One of the men pulled his right hand from his coat pocket and pushed his outstretched palm under Cross's nose; in that palm gleamed a police badge.

“I'm Detective Hornsby, attached to the District Attorney's office,” he said.

“Yes?” he said and waited.

“You had an appointment, I believe, with the District Attorney here at eight o'clock?”

“That's right.”

“The District Attorney cannot make it. We tried to see you at your apartment, but you had gone,” Hornsby said.

“I'm sorry,” Cross mumbled and waited; there was something else he knew that these men had to tell him.

“The District Attorney asked us to bring you to him,” Hornsby said.

Cross noticed that the other detective had his hands jammed into his overcoat pockets and he had not spoken a word or moved.

“Am I being arrested?” Cross asked softly.

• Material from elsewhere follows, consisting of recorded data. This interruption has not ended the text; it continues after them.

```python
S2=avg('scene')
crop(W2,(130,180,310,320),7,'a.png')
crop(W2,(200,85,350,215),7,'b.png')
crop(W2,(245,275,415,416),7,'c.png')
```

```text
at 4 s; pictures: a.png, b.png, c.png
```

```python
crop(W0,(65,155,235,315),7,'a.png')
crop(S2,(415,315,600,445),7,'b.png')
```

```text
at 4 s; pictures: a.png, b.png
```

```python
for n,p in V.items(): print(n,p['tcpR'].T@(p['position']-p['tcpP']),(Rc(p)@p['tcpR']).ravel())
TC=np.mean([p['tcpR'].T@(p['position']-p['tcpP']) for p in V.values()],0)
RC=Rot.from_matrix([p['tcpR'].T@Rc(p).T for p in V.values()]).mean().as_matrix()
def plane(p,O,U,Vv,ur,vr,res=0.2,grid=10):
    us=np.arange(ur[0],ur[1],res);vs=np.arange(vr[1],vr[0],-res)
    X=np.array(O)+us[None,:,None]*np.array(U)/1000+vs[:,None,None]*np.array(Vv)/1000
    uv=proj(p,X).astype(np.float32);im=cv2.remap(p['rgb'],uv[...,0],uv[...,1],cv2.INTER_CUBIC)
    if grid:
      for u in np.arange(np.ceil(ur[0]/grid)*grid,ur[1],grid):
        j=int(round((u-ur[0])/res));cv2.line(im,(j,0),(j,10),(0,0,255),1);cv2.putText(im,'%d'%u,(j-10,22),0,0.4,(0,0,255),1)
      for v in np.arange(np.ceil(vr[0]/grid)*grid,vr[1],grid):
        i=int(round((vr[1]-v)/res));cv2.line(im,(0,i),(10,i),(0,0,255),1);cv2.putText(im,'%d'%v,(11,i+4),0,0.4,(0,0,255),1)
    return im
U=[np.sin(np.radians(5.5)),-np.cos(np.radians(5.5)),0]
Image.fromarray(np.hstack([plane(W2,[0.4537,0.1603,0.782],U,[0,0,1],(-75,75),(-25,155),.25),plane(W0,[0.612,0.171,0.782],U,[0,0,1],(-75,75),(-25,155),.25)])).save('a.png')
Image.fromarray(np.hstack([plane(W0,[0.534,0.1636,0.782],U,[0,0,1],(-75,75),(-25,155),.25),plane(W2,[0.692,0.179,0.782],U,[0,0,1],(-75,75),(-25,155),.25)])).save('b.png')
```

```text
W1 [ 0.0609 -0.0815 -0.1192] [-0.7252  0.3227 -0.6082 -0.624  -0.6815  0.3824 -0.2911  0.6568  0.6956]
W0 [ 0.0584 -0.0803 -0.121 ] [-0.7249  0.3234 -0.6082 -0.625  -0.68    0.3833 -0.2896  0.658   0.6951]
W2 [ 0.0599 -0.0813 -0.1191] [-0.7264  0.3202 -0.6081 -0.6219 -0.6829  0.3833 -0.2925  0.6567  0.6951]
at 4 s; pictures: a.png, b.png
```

“We cannot answer any questions, I'm afraid. Will you come along with us?” Hornsby asked.

So this was it at last. The dinner engagement was resolving itself into an official confrontation. What did they know? Ought he make a dash for it? No; he could not get away; they might have other armed, plainclothes men nearby. He did not move and they had not moved. He was suddenly tired. The face of Eva flashed through his mind; he would lose her. And if he lost her, what else mattered? He sighed, nodded his head.

“All right,” he said quietly.

“Are you armed?” Hornsby asked.

He hesitated, then smiled. “Yes.”

“Where's the gun? Don't move. Just tell us and we'll take it from you.”

“It's on my right hip,” he said.

They were efficient; they relieved him of his gun without attracting the attention of a single passerby.

“The car is that black sedan at the curb. Walk toward it between us and get in,” Hornsby said.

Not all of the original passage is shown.